Corangamite Shire's moves to get a regional saleyards follow Warrnambool City Council's efforts earlier this year, which aroused strong opposition from the Warrnambool Stock Agents Association and sections of the farming community.

Corangamite Shire's moves to get a regional saleyards follow Warrnambool City Council's efforts earlier this year, which aroused strong opposition from the Warrnambool Stock Agents Association and sections of the farming community.

A CONTROVERSIAL proposal for a regional livestock centre has been reignited with Corangamite Shire Council entering into negotiations with Regional Infrastructure Pty Ltd (RIPL) to operate the Camperdown saleyards.

Corangamite Shire mayor Chris O'Connor said the decision to negotiate with RIPL was the first step in the creation of regional saleyards within the shire.

"Discussions will now take place with RIPL that will be completed confidentially due to the commercial nature of these negotiations," Cr O'Connor said.

"These negotiations will not affect current operations and the council encourages both buyers and sellers to continue to support the Camperdown saleyards."

The decision has disappointed Moyne Shire mayor James Purcell, who said he was concerned the debate over the regional saleyards proposal could be hijacked by the vested interests of individual councils and not based on the long-term interests of the farming community.

Cr Purcell lobbied other councils in the Great South Coast group in July to support a study on the need for a regional saleyards but gained no support from other south-west mayors.

He said meetings which Moyne convened with the community on the issue earlier this year had confirmed its support for a regional saleyards, although not necessarily within Moyne.

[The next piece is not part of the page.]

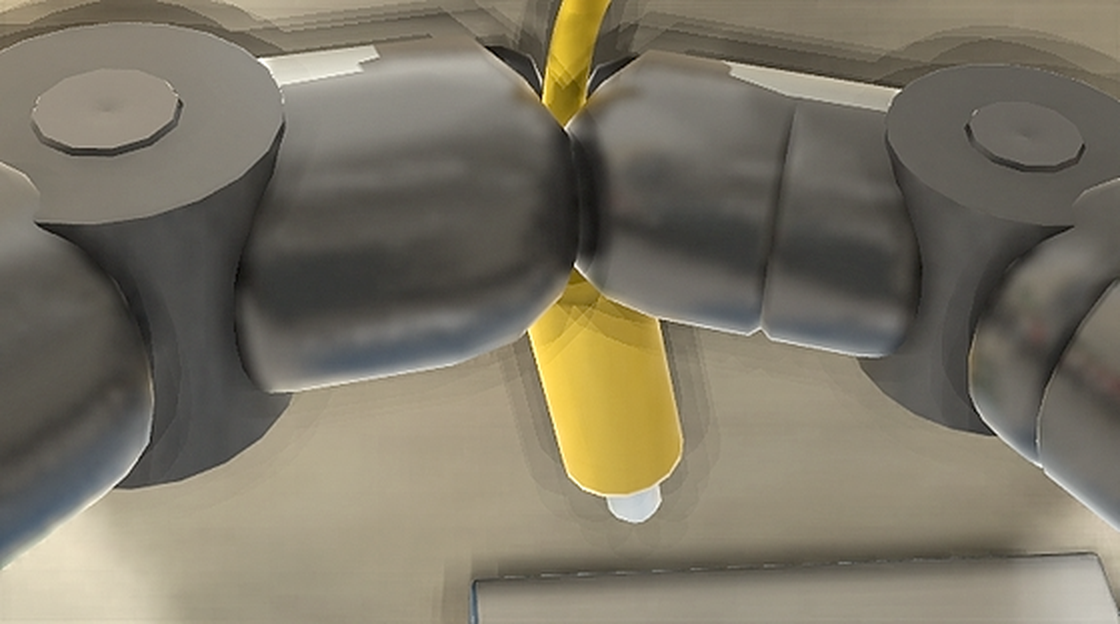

RIPL managing director Garry Edwards said the benefits to producers, buyers, agents and transporters of a truly regional cattle selling facility in the south-west could not be ignored.

"The days of saleyards being operated in urban or intensive industrial areas have passed and the industry needs to look forward into the future and adopt change to ensure its sustainability," Mr Edwards said.

Corangamite Shire's moves to get a regional saleyards come after Warrnambool City Council's efforts earlier this year aroused strong opposition from the Warrnambool Stock Agents Association and sections of the farming community.

The council announced in March that RIPL was its preferred proponent to establish a new saleyards but the strong opposition led the council in April to seek further community consultation on the saleyards' future.

Warrnambool Stock Agents Association president Kieran Johnstone said there had been no discussion with the council on the regional saleyards proposal for some months.